今日はこの話題を極々簡単に……
9月4,5日に中国・杭州で開かれるG20サミットを前に、あたふたしています。杭州や周辺の地域では、今月24日から地元政府が大気汚染対策として、汚染物質を排出する工場などに対して、来月6日まで操業を停止させる措置を始めました。中には、会場から100キロ以上離れた上海の一部の工場でも操業を停止するそうです。
既に、全国から公安、軍など50万人を動員。空港や地下鉄駅などには武装要員を配置し、会場となる浙江省杭州市では50メートルおきに検問を設け、5分おきにヘリコプターが上空を巡視。更には、サミット会場付近には大量の装甲車や戦闘車両を並べるなど厳戒態勢を敷いているようです。相当なものですね。
逆にいえば、それだけテロなどを恐れているということです。
中国当局は、ウイグル族の動向を監視し、住民からの情報に数百元の賞金を掛けるなどして、テロリストの中国流入を警戒しているそうです。
中国にとって、気に掛けなければならないのはそれだけではありません。G20の会談内容そのものもそうです。
南シナ海の人工島や尖閣への挑発行動。南シナ海の九段線問題では、国際仲裁裁判所から完全否定されたにも関わらず、その手を控えようとはしません。
G20の議題に上がるのが普通ですね。
中国はG20でそれを議論するのは嫌な筈です。この問題についてはフルボッコされるのは確実だからです。仲裁裁判所の判決を無視しているのですから、国際法を守らぬ無法者として糾弾されてしまいますね。

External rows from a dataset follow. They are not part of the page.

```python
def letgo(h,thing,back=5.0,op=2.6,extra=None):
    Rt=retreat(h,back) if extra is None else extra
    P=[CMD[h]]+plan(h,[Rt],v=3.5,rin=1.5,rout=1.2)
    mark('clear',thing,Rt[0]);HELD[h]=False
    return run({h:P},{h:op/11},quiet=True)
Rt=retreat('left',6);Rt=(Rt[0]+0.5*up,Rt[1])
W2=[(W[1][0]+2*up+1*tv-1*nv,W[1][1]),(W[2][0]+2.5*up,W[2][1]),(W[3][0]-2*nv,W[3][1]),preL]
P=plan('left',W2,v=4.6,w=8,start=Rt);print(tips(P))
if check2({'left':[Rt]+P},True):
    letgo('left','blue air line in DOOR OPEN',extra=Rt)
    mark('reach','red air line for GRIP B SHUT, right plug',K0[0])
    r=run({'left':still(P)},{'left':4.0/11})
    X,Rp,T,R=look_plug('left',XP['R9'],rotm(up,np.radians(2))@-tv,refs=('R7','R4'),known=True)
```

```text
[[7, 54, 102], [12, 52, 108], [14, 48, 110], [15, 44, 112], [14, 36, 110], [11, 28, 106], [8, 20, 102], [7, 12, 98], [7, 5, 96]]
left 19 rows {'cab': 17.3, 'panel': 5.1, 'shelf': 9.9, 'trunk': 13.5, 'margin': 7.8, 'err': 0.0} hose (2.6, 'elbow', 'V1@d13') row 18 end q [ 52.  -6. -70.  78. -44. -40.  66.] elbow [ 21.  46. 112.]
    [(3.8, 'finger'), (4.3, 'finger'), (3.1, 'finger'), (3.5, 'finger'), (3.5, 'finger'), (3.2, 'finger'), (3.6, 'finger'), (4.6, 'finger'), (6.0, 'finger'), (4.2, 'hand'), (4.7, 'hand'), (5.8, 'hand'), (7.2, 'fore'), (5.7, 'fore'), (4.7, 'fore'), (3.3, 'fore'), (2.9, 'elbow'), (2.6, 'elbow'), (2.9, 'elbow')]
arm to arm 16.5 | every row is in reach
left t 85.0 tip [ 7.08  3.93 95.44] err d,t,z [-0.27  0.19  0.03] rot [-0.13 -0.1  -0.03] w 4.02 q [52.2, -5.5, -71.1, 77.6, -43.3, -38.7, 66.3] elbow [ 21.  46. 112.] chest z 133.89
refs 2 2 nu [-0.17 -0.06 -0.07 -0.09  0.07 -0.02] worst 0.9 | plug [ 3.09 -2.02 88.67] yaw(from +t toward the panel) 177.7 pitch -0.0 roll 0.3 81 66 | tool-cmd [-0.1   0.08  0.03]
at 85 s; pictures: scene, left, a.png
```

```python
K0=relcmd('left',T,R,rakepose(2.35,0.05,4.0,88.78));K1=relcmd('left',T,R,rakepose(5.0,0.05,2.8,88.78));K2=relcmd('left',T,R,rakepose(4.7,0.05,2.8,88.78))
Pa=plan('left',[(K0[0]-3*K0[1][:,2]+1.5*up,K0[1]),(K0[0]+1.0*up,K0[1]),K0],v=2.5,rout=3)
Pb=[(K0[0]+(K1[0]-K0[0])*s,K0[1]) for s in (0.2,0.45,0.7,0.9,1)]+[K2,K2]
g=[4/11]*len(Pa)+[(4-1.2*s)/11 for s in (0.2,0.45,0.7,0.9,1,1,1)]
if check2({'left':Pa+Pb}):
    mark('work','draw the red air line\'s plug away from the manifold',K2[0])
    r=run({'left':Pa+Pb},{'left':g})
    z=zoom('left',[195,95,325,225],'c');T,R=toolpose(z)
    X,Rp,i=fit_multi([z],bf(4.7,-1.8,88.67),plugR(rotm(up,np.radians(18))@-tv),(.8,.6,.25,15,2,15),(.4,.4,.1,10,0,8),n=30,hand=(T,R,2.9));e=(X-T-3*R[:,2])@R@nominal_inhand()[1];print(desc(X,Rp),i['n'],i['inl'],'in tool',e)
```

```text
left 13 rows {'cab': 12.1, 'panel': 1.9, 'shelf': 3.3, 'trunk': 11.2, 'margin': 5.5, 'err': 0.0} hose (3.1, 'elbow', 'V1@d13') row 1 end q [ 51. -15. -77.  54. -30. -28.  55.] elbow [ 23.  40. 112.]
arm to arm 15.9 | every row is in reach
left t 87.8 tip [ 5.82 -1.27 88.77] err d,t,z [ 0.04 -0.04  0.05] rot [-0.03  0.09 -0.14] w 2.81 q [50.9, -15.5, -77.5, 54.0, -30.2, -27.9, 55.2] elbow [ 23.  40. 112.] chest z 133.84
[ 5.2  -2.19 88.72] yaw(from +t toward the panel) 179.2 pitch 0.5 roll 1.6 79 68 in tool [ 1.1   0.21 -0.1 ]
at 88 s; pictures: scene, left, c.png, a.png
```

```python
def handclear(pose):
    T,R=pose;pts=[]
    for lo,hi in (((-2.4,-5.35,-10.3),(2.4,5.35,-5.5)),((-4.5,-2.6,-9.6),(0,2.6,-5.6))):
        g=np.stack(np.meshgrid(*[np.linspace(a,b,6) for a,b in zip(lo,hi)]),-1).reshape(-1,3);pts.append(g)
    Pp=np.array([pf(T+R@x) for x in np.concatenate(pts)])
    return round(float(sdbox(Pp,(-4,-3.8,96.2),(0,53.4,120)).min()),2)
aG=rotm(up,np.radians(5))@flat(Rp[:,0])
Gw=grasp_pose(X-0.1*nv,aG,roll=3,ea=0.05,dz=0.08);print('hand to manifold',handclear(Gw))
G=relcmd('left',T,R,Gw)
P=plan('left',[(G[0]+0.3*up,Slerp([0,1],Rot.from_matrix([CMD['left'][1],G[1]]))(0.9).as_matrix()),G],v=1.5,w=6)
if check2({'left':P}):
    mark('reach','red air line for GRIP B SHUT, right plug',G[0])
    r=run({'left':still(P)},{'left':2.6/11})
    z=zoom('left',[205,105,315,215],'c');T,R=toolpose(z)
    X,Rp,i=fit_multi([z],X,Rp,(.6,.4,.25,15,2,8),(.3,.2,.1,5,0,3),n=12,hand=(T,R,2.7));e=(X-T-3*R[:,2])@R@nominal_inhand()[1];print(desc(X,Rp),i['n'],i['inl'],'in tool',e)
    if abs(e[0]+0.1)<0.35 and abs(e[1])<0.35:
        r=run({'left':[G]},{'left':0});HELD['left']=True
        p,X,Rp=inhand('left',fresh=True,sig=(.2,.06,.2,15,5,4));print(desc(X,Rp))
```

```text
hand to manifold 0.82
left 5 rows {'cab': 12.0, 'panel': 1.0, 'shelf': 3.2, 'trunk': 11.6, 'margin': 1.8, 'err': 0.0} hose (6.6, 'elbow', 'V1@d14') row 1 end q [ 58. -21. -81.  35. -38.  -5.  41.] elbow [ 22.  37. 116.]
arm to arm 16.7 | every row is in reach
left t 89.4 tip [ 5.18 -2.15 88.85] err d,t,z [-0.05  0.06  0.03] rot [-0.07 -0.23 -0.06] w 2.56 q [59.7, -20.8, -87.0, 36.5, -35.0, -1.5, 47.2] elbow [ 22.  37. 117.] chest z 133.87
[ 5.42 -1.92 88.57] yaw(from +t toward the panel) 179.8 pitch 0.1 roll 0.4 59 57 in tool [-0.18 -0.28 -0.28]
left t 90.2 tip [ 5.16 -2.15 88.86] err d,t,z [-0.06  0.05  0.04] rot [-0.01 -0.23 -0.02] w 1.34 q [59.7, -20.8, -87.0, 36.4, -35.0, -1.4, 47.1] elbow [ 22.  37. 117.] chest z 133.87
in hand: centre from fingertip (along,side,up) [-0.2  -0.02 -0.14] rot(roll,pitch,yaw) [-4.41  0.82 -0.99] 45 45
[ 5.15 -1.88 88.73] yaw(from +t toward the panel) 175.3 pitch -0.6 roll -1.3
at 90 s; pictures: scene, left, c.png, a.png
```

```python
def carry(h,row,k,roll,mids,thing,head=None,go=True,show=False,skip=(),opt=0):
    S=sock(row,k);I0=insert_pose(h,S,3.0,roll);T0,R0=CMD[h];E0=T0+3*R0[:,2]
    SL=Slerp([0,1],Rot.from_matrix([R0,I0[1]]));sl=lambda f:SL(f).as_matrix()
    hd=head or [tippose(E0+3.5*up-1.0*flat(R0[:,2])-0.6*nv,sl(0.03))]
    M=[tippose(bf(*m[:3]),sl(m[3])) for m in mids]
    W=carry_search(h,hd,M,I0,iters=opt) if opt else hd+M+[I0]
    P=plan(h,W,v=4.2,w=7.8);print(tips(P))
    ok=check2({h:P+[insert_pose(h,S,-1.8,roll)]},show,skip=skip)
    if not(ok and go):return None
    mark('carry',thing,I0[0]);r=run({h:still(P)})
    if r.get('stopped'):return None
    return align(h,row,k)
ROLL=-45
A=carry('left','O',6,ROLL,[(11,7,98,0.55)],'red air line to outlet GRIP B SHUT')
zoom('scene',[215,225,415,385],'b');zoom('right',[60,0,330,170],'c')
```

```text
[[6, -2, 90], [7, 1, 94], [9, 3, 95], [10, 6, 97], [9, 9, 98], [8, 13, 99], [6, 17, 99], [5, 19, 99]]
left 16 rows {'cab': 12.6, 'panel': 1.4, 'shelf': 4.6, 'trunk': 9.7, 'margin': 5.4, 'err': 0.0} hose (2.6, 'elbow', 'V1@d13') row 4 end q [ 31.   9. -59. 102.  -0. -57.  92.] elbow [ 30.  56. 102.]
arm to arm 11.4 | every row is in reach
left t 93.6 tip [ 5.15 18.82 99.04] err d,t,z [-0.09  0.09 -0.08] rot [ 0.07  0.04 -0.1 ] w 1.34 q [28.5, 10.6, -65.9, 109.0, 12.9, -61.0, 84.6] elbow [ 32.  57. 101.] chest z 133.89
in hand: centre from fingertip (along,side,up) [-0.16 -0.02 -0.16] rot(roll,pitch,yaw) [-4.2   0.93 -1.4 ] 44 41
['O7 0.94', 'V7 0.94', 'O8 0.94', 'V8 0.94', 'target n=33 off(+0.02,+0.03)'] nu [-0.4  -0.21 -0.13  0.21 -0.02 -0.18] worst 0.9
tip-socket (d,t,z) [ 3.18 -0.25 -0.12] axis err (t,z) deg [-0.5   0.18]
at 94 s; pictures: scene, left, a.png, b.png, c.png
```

また、南シナ海、東シナ海だけでなく、THAADの韓国配備や北朝鮮の核開発、ミサイル問題も俎上に上がる可能性があります。これも嫌でしょうね。
中国はTHAADの韓国配備に猛反発しています。
ありとあらゆる手を使って阻止しようとしています。先日、東京で行われた中韓外相会談でも、韓国のユン・ビョンセ長官に対し「THAADを取るか、韓中関係を取るか」と脅しましたし、今月3日に北朝鮮がノドンを発射したことに対する国連での批難声明採択でも、声明に『THAAD反対』を盛り込めと駄々を捏ね、結局採択できずに終わっています。
もう形振り構わず必死です。
おそらく、中国は、この辺りの自分に都合の悪い話は二国間協議で話す問題だとして逃げ、都合のよいところだけをG20全体会合で議論しようと動くと思いますけれども、他のG20の面々がそれを是とするかはまた別の話です。既に水面下で調整が行われていると思いますけれども、最終的にG20としてどんな声明が採択されるのかは、注目すべきと思いますね。